Little is known of their origins and they are supposed to come from the central Vietnamese area.
They live in villages usually formed by a minimum of 10 to a maximum of 60 families. They dedicate to agriculture and their main crop is rice. Not only they eat agricultural products but mainly eat fish and mushrooms. They practice animism and, in most of the villages, there are shamans who take care of the sick, make propitiatory ceremonies and predict the future.
Visiting a village of Katu ethnic group
The Katu ethnic group lives mainly in the Bolaven table-land; in their villages, the houses are made of straw and palm leaves and have a circular shape. Women are loosing the habit of having a facial tattoo.
This ethnic group is known for honoring the spirits by sacrificing water buffalos.
Visiting three villages of Khamu ethnic group
The Khamu ethnic group is the most numerous group of the ethno-linguistic family of Austro- Asiatic Mon-Khmer.
They practice rice farming, hunting, gathering of wild fruits and tubers. The social structure is based on the family unit. They worship the ancestors from which they draw a great spiritual strength.
Visiting two villages of Khmu ethnic group (of Mon Khmer origin)
The Khmu ethnic group finds its origin is Mon Khmer. To give an idea of the mixing between the various ethnic groups I list other names which define them: kho mu, kmhmu, khomu, khamu, mun xen, xa cau, cau kha, cam mu, mu kho. Therefore they come from the Khamu group described in the previous gallery.

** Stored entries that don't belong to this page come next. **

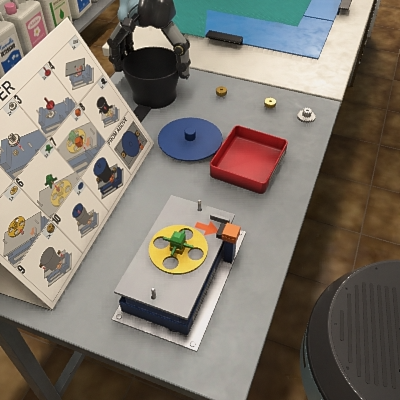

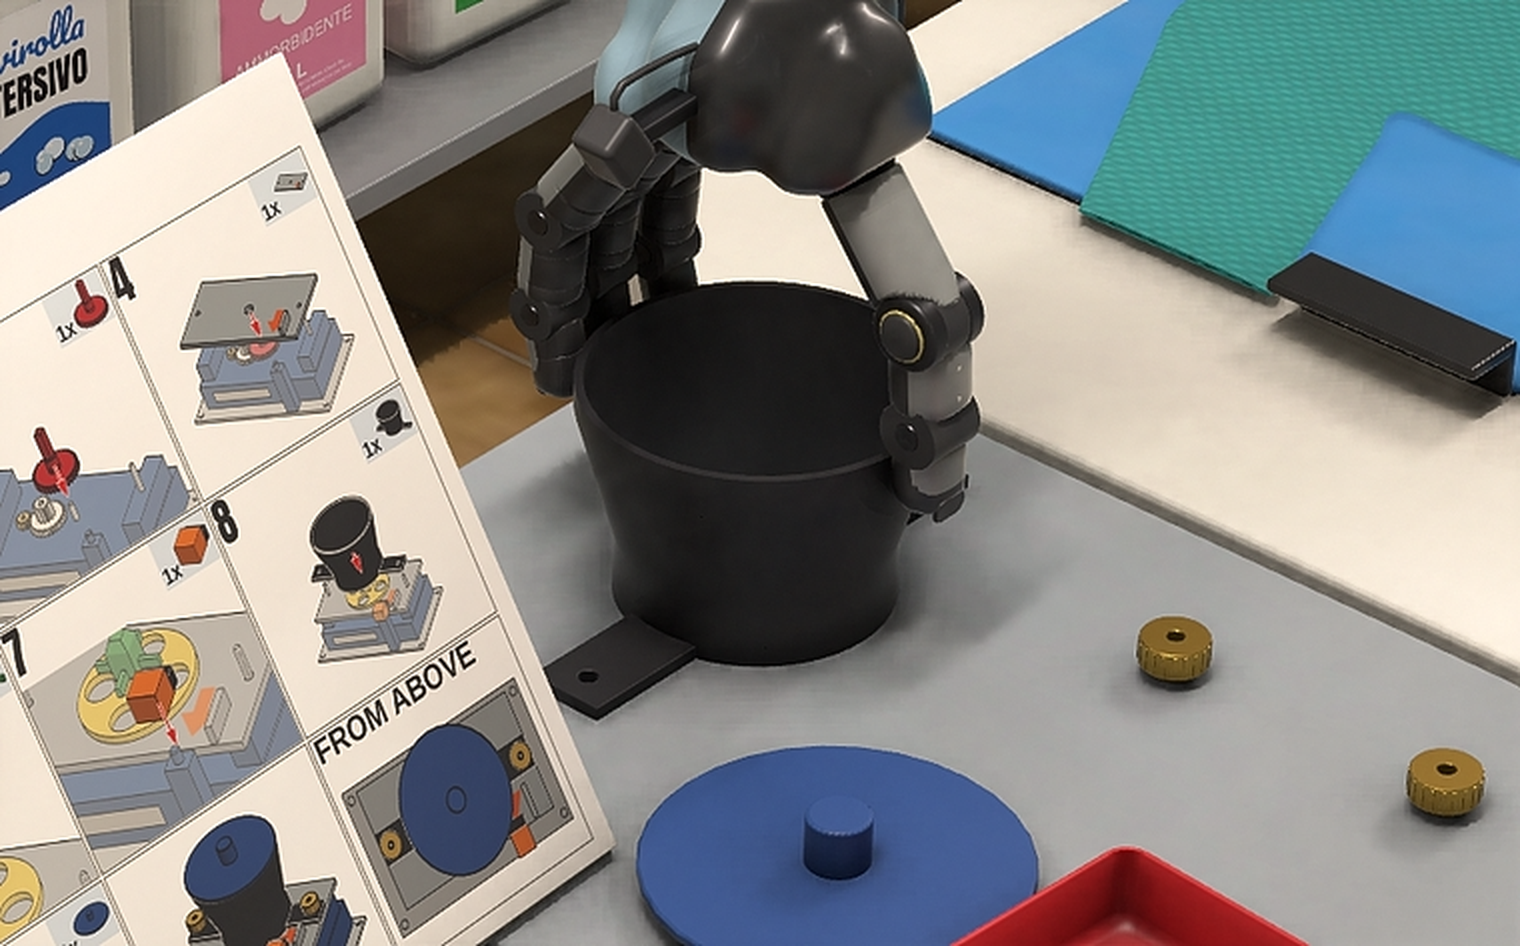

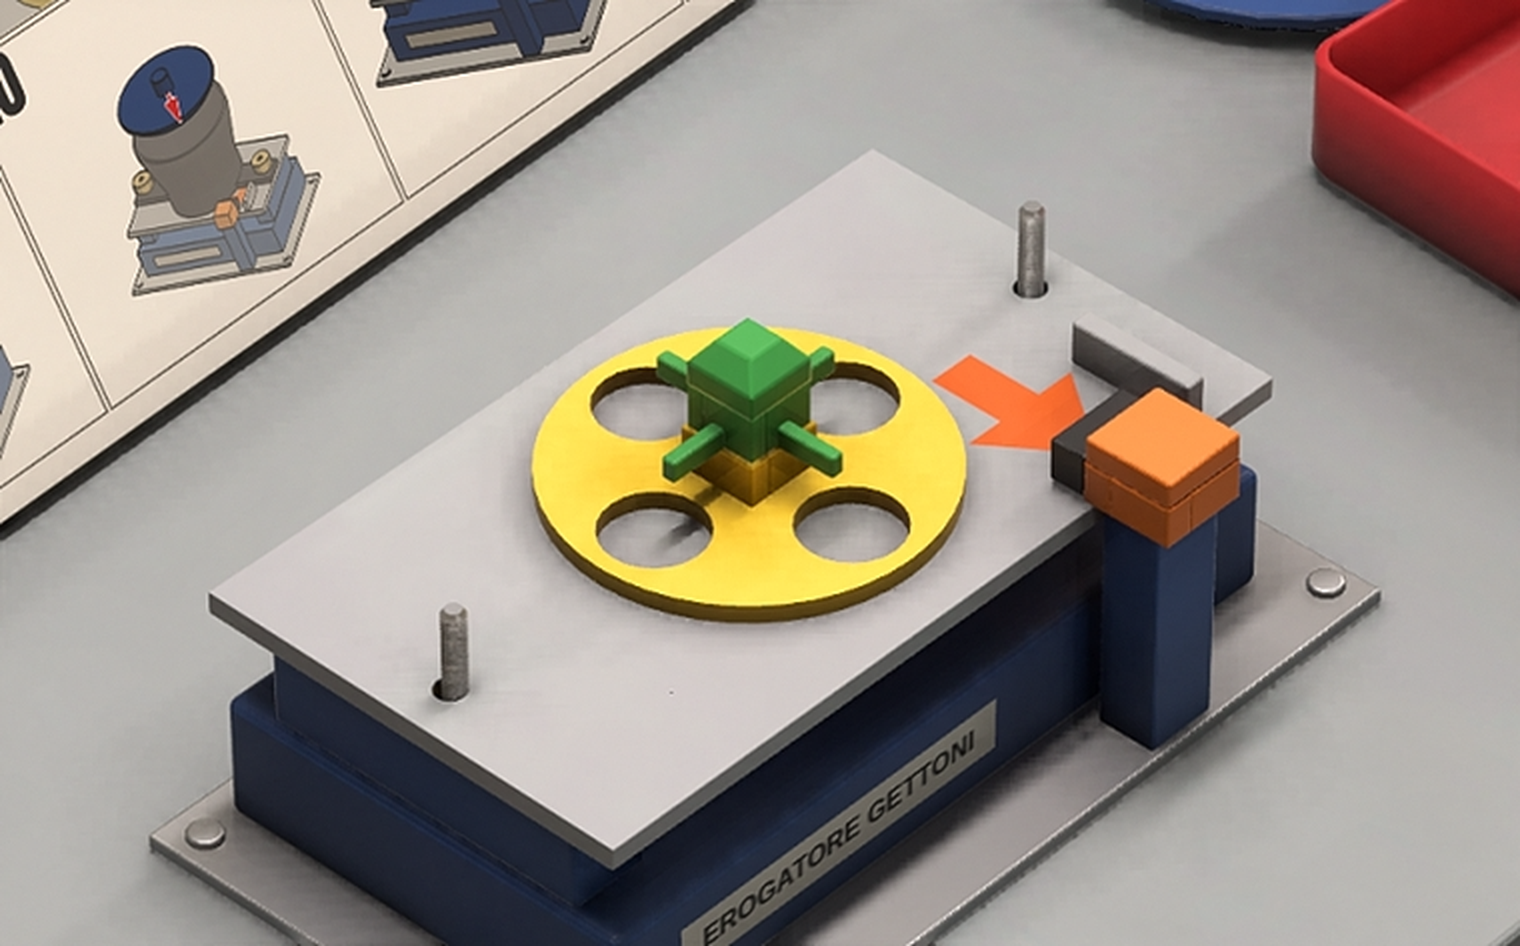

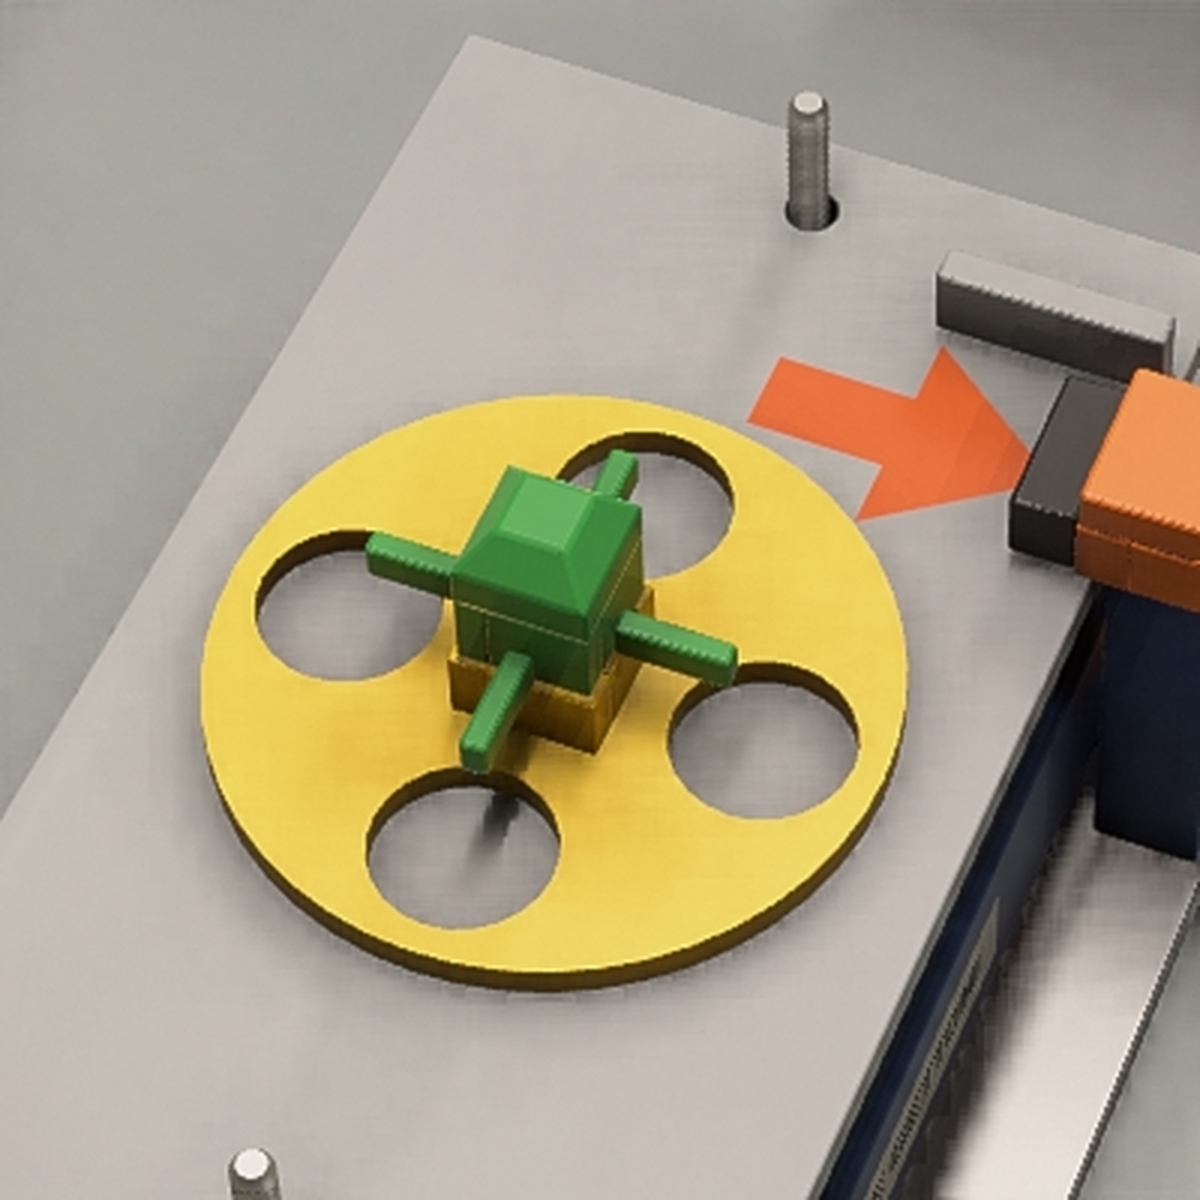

Visiting a village of Kanu Akha ethnic group
Visiting a village (Ban Namleu) of Landlam ethnic group
I could not even identify the Landlam group; this name was given to me to identify the people of the village of Ban Namleu which I visited just before entering the town of Luang Namtha.
I can only make one comment: considering the costumes worn, this is certainly an ethnic group linked to the Hmong group.
Visiting two villages of Mong ethnic group
Even about this ethnic group, named Mong, I could not find any reference. I believe they belong to the Hmong group to which I invite you to refer.
Visiting a village of Phonsaad ethnic group
The last ethnic group is named Phonsaad; nothing could be found about them. I can only say that the visited village is located in the southern Laos, near the area of the four thousand islands. It was a very poor village, almost deserted, and the access stairs were detached to prevent the entrance to animals.